Globally, the latest crop data show a 13% drop in yields from a year ago, Branch said, marking the third year decline.

“We are seeing progress in delivery,” he said. “But it’s a big loophole.”

Last Valentine's Day, the price of cocoa in the futures market broke 47 years of record. Since then, it has doubled.

Financial roller coasters attract many speculators trying to make money quickly, which only exacerbates the volatility.

What happened after cocoa ingestion

So far, shoppers don’t seem too frustrated. Despite the higher prices, chocolate sales are still rising.

“Consumers use chocolate as a kind of indulgence they cannot do without,” Mondelēz CEO Dirk van de Put Tell investors last week.

The good news is that the market is correcting itself - just slowly.

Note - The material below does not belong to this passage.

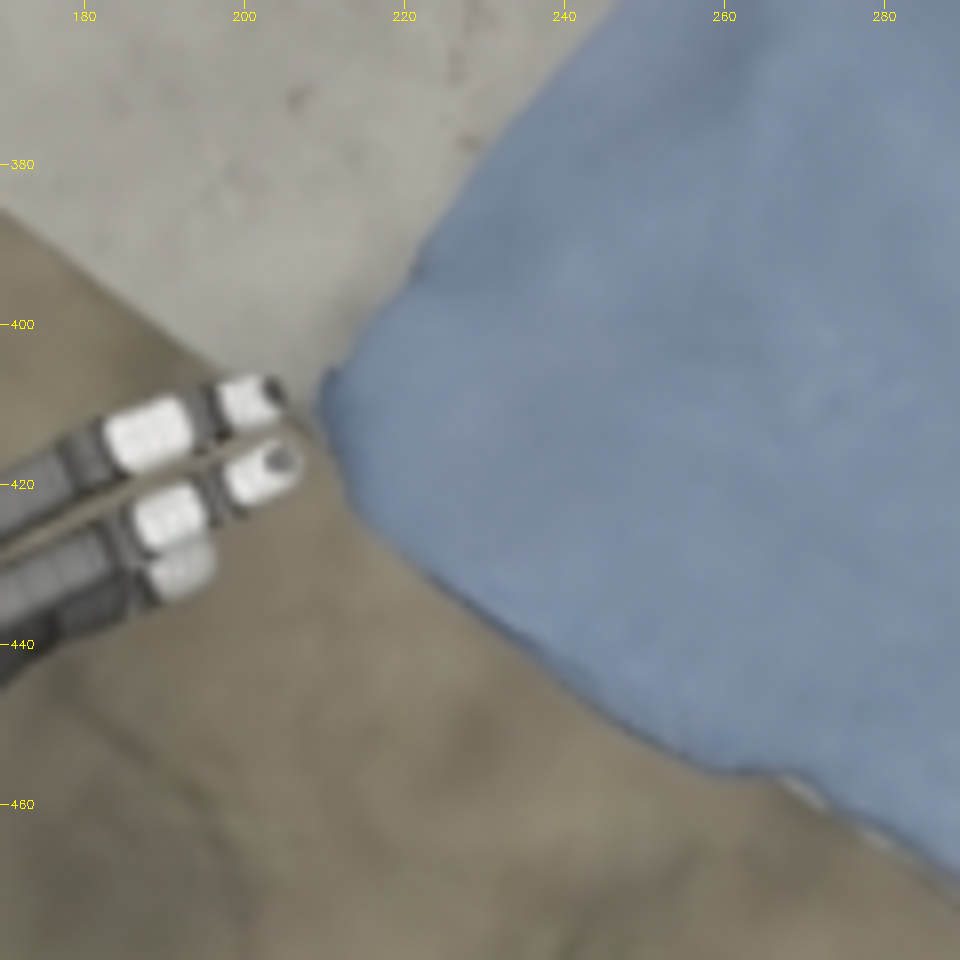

Bakeries and other companies that don’t have to use chocolate will focus more on other flavors. Large manufacturers are pushing shoppers toward chewy, fudge or other less coincidental candy. For example, Kitkat has no chocolate dip to introduce cinnamon and Naples flavors.

Countries outside West Africa have strengthened cocoa production. For example, Ecuadorian farmers have planted new trees that will produce more cocoa in a few years, Blanche said.

"We're going to see this ease," he said. "It's not a quick fix."

Fundamentally, higher-priced cocoa means investing more money for cocoa farmers in West Africa and elsewhere to plant younger trees, strengthen larger trees and make the cocoa bean supply more sustainable.

"The price of cocoa is really responding to the long-term underinvestment in the cocoa industry," Whitmore said at Taza Chocolate. "It's a real correction...so much underinvestment because the price is too long for so long . We have paid for it now."